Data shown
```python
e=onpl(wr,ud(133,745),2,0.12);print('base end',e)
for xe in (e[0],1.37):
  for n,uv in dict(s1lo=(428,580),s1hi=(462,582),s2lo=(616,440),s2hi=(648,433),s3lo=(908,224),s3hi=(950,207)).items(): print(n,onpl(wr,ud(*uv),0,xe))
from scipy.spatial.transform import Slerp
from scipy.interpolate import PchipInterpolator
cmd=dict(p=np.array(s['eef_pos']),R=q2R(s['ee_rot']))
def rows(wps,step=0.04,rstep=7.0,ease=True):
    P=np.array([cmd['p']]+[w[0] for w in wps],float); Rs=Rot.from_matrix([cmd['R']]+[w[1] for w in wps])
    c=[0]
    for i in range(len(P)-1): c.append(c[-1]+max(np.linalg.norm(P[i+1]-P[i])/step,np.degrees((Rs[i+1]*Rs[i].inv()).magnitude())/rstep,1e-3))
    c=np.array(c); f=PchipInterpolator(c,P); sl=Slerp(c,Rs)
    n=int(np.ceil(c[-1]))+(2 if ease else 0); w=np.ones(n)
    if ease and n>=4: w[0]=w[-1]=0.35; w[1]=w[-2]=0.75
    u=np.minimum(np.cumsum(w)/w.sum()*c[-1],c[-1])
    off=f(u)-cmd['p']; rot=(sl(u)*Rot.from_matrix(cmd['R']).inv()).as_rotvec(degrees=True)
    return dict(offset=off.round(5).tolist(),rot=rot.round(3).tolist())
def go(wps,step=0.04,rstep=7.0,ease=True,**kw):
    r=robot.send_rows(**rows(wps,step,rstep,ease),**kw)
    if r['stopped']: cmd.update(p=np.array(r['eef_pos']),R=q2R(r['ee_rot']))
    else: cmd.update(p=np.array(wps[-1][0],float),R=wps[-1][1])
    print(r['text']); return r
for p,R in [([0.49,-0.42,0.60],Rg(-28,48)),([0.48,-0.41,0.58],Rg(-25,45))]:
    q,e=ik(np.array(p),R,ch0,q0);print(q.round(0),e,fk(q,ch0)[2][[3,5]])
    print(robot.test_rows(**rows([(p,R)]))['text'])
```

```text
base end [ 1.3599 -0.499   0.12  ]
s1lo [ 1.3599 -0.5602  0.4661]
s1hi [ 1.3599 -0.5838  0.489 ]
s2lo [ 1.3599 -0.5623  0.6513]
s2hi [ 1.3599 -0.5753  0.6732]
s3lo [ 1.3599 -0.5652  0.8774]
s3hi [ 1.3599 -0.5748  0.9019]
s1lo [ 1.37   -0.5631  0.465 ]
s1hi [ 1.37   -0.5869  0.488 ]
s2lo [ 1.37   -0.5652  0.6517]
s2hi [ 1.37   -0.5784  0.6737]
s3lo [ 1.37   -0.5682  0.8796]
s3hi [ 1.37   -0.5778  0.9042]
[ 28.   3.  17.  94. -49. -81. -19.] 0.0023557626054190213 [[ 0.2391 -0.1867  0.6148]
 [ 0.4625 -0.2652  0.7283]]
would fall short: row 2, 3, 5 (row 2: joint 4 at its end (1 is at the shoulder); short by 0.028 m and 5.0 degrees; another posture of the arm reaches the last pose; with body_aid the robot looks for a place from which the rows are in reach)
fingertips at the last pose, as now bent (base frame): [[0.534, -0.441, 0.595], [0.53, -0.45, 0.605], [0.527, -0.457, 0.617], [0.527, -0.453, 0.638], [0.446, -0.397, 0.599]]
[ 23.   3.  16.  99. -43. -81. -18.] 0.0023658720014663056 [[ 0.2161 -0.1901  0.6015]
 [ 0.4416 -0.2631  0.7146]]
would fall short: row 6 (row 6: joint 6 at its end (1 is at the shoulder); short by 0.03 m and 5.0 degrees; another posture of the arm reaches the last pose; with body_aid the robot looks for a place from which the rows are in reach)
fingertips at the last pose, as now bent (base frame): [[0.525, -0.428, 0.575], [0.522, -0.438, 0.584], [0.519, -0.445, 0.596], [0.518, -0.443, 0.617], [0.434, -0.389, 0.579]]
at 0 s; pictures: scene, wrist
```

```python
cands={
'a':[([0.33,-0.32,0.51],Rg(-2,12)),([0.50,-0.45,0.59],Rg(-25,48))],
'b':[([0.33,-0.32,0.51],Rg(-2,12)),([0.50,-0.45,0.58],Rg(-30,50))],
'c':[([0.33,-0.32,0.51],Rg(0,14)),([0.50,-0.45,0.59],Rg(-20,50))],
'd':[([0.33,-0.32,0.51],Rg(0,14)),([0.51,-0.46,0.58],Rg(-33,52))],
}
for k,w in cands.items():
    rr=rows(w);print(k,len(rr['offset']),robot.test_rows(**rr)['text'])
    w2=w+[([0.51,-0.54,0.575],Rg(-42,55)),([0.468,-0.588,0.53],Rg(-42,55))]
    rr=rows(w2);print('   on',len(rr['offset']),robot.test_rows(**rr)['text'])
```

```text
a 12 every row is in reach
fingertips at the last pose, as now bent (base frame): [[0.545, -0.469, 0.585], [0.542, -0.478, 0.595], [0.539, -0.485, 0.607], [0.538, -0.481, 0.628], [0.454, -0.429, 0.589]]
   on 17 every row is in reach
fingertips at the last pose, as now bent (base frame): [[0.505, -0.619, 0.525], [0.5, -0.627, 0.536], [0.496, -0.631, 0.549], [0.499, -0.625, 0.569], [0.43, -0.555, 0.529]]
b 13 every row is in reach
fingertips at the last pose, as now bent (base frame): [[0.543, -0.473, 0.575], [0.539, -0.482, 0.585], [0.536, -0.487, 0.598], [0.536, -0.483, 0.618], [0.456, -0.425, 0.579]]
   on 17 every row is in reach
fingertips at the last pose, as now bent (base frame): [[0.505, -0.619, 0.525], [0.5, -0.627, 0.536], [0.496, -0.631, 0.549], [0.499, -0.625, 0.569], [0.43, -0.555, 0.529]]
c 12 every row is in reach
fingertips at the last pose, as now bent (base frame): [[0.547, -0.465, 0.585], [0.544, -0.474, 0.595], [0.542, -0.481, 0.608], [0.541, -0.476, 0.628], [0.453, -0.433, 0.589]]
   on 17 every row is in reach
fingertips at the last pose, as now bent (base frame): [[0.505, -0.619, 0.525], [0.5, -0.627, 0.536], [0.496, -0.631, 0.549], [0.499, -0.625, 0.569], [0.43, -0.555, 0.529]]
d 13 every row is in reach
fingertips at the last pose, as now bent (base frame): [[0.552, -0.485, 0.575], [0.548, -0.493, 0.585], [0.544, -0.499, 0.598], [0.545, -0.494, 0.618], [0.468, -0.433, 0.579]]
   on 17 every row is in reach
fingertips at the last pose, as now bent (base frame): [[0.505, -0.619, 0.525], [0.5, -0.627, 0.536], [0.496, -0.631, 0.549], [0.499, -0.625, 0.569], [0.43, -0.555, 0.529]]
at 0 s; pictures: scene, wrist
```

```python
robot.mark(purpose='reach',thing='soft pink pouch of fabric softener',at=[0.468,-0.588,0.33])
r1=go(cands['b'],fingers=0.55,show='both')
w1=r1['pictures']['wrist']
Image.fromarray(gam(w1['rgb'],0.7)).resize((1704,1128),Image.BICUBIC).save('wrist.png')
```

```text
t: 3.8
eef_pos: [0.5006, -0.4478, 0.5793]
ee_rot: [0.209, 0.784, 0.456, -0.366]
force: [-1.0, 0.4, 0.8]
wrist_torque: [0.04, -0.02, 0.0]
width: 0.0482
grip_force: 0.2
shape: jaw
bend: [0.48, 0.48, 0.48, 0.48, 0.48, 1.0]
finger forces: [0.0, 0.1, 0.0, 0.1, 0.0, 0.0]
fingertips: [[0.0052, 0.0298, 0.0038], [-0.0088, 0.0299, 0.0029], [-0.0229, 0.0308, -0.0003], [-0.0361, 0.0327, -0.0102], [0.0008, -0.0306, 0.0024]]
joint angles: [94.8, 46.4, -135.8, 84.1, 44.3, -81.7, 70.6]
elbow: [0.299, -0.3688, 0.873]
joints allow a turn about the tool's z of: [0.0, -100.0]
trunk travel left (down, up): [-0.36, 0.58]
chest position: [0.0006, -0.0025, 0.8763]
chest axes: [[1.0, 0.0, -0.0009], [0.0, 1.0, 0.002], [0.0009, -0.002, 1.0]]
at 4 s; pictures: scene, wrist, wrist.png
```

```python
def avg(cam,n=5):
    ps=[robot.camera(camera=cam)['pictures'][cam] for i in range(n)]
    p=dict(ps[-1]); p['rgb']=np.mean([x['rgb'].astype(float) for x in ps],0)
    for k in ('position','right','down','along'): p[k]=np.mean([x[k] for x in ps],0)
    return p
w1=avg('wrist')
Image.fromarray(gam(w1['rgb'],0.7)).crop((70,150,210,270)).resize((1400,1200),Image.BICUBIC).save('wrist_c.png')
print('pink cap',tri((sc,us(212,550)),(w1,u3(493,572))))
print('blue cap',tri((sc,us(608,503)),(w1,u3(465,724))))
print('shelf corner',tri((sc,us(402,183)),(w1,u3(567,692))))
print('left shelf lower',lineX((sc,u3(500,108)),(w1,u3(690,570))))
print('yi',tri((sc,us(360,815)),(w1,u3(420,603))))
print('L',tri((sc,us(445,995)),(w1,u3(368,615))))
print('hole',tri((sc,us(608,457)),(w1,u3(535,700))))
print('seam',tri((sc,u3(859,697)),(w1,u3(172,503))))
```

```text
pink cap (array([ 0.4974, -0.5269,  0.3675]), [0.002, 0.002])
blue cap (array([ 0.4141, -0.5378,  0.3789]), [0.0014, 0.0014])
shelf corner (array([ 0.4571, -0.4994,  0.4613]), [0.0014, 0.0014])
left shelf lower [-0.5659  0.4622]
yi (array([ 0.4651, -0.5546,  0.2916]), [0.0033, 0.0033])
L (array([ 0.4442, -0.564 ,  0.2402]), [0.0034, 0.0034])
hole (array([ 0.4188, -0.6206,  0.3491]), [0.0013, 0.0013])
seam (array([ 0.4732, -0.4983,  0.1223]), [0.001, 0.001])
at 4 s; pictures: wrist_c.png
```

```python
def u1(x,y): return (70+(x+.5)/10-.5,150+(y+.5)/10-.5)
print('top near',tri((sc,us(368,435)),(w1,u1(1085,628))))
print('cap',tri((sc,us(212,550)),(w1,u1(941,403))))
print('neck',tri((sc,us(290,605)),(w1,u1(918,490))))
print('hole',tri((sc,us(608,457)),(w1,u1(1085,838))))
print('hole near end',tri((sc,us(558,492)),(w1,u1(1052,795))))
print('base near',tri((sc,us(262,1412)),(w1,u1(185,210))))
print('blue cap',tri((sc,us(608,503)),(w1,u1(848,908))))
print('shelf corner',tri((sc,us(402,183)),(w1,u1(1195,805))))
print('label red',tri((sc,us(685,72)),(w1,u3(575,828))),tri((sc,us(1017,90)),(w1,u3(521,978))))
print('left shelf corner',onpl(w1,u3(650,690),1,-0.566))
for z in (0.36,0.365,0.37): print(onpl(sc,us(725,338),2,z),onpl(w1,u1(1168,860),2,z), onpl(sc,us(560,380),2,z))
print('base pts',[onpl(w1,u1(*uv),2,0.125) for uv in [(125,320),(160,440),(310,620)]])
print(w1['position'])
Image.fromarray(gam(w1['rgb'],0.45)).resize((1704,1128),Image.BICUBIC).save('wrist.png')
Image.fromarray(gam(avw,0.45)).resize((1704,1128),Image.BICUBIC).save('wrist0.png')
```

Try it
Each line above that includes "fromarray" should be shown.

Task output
Image.fromarray(gam(w1['rgb'],0.7)).resize((1704,1128),Image.BICUBIC).save('wrist.png')
Image.fromarray(gam(w1['rgb'],0.7)).crop((70,150,210,270)).resize((1400,1200),Image.BICUBIC).save('wrist_c.png')
Image.fromarray(gam(w1['rgb'],0.45)).resize((1704,1128),Image.BICUBIC).save('wrist.png')
Image.fromarray(gam(avw,0.45)).resize((1704,1128),Image.BICUBIC).save('wrist0.png')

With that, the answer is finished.